Comparison of Auto-Generated Contours on Virtual Monoenergetic Images across Multiple Energy Levels
Abstract
Purpose
To assess the effect of virtual monoenergetic image (VMI) energy variation (50-160 keV) on the accuracy of auto-generated contours using commercial autocontouring software.
Methods
An anthropomorphic thorax phantom (CIRS) was scanned using both conventional single-energy CT (SECT) at 120 kVp and dual-energy CT (DECT) on a SOMATOM go.Open Pro® scanner (Siemens Healthineers, Erlangen, Germany). DECT acquisitions were performed sequentially at 80 and 140 kVp and reconstructed into corresponding VMI series with 10 keV intervals ranging from 50 to 160 keV. Air calibration was performed on the same day prior to image acquisition. SECT and DECT scans were performed under identical acquisition conditions, with the phantom maintained in the same position for both scans.
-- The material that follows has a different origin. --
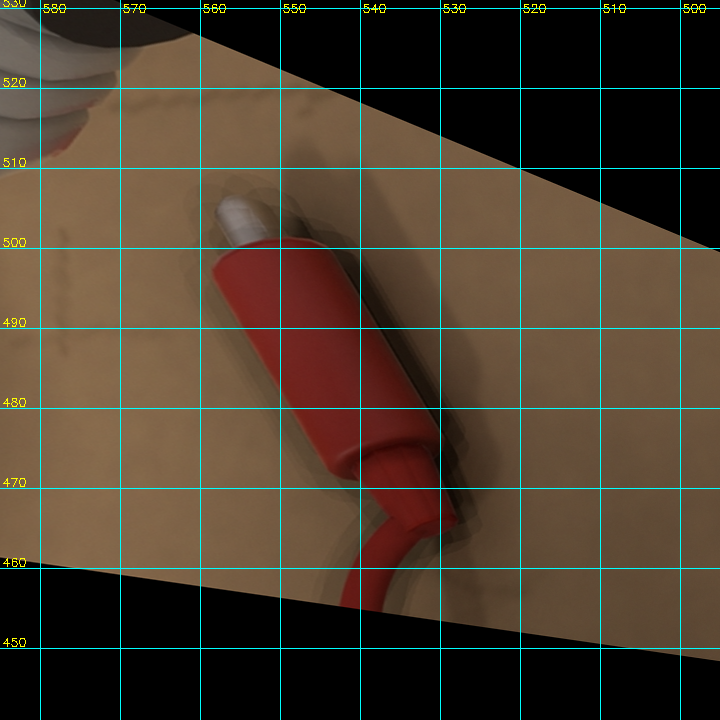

All images were reconstructed using a medium kernel (Q40), a 2 mm slice thickness, and sinogram-affirmed iterative reconstruction (SAFIRE) at strength level 3. Auto-contouring was performed using AutoContour® (Radformation, New York, NY, USA), generating contours for the left lung, right lung, heart, and spinal canal on all reconstructed VMI series. Manual contours for the same structures were delineated by a medical physicist for SECT series to serve as the reference standard (ground truth). Contour agreement was quantified using the Dice similarity coefficient (DSC).
Results
Across the evaluated energy range, DSC variation, expressed as ΔDSC (max–min), was organ dependent but generally demonstrated little sensitivity to energy variation (maximum ΔDSC < 4%). The ΔDSC for the left lung, right lung, heart, and spinal canal was approximately 2.4%, 3.9%, 1.9%, and 2.5%, respectively.
Conclusion
The limited ΔDSC observed across all evaluated organs indicates that auto-generated contours are minimally affected by VMI energy, supporting the use of a wide range of VMI energies without compromising contour accuracy.